Let the Games Begin

by • July 12, 2016 • Feature, Feature Photos, Highlights, Home DisplayComments (0)806

56th annual World Eskimo-Indian Olympics

High KickWatching the Knuckle Hop, Indian Stick Pull, or one of the many other games that are featured as part of the World Eskimo-Indian Olympics can make spectators squirm in their seats. The athletic feats demonstrated in these events – designed to mimic the skills necessary for survival – are incredibly difficult to perform. The One-Foot High Kick, for instance, requires the athlete to balance perfectly on one leg, leap high into the air to hit a dangling target with that same leg, and then land gracefully and in control, again on that same leg. The refrain, “wow,” can be heard over and over.

Wow for WEIO.

This year’s 56th annual World Eskimo-Indian Olympics is set for July 20-23 in Fairbanks and promises once again to be a world-class event. Not only do athletes compete for top honors in more than a dozen physical events, but there also are stunning dance performances, intricate art and crafts works for sale. It is a chance for Alaska’s communities to come together and share their culture with each other and the world.

“WEIO offers visitors the extraordinary opportunity to witness and participate in the rich traditions of Alaska Native culture,” says Deb Hickok, president and CEO of Explore Fairbanks. “WEIO warmly welcomes guests at this annual gathering of skilled athletes, talented craftspeople, dancers and drummers, and above all, families and friends.”

Robert "Big Bob" Aiken

Robert “Big Bob” Aiken

The first World Eskimo Olympics was held in Fairbanks in 1961, drawing contestants and dance teams from Barrow, Unalakleet, Tanana, Fort Yukon, Noorvik and Nome. The event was part of the emerging Golden Days celebration, held in Fairbanks each summer. Four Eskimo dance groups, two Indian dance groups, and competitions in the high-kick, blanket toss, seal skinning, added with the Miss Eskimo Olympics Queen Contest were held during that first year. Exhibitions on the teeterboard and Eskimo “piggyback” baby buggy show rounded out the short program. From this beginning, a diverse and complex format encompassing three days was born. The World Eskimo Olympics has grown from representing the sports of just a few communities, to celebrating those from across the state and even into Canada. Even the name changed (in 1973) to World Eskimo-Indian Olympics to more accurately reflect the ethnicity of the participants.

This year’s games are being played in honor of “Big Bob” Aiken, Jr., a WEIO athlete and former board member who passed away in November at the age of 62. He was a lifelong Barrow resident who, during the height of his athletic prowess won six gold medals in the Eskimo Stick Pull, from 1982 to 1987. He still currently holds the world record for multiple WEIO games – including the Indian Stick Pull (seven gold medals) and the Arm Pull.

“In addition to being an exemplary WEIO athlete and announcer, Big Bob was also an influential coach and mentor for numerous WEIO athletes,” said WEIO chairman Sanford Strange. “He was considered to be a “WEIO legend,” which is a title many would agree is suitable. … WEIO won’t be the same without him.”

The games that are played today display the preparedness one needed for survival hundreds of years ago and even today. They require skill as well as strength, agility and endurance. Hundreds of years ago, the games were played to teach children that they had to be tough to make it on their own, not just in one area, but in all. The games left no part of the body untested.

Today, the WEIO games continue to be the high point of the year for athletes.

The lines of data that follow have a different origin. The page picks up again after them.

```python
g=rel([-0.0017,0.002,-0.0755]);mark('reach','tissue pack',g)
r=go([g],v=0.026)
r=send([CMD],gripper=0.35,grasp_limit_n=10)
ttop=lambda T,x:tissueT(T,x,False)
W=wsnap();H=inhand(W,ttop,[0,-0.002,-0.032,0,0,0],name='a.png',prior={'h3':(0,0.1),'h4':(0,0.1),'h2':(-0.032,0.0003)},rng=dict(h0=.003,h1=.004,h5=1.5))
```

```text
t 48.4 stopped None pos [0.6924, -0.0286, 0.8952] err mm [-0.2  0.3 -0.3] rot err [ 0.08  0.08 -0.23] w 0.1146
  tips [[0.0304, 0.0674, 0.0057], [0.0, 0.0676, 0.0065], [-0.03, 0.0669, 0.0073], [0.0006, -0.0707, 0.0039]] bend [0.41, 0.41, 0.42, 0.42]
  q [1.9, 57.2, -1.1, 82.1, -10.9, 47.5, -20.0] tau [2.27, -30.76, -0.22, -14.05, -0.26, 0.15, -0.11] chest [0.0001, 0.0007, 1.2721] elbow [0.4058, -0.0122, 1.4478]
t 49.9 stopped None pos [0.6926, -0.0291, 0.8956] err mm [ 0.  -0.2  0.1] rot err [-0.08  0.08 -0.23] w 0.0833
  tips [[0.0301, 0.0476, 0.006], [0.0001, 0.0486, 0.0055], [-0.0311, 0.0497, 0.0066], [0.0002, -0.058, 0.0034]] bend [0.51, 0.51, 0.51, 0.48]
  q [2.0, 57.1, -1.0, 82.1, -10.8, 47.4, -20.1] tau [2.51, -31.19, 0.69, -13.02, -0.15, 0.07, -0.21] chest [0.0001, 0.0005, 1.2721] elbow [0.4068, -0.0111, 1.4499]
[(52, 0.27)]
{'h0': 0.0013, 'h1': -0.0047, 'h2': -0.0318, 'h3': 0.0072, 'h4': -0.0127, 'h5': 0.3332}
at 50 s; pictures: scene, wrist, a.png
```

Records are broken almost every year. Awards are given to honor athletes and supporters. The athletes vote among themselves for the recipient of the A. E. “Bud” Hagberg Memorial Sportsmanship Athletic Award, presented to the outstanding sportsperson exemplifying good sportsmanship. The Howard Rock Memorial Outstanding Athlete Award is another award given to the best athlete, and is chosen amongst the athletes.

The Frank Whaley Award for Outstanding Contributions is presented to an individual or corporation who has demonstrated exemplary contributions of time, money and effort on an annual basis.

The World Eskimo-Indian Olympics kicks off with games beginning at 11 a.m. Wednesday, July 20. The Arts and Crafts Fair will be open from 2 to 5 p.m. and 6 to 10 p.m. each day through Saturday, July 23.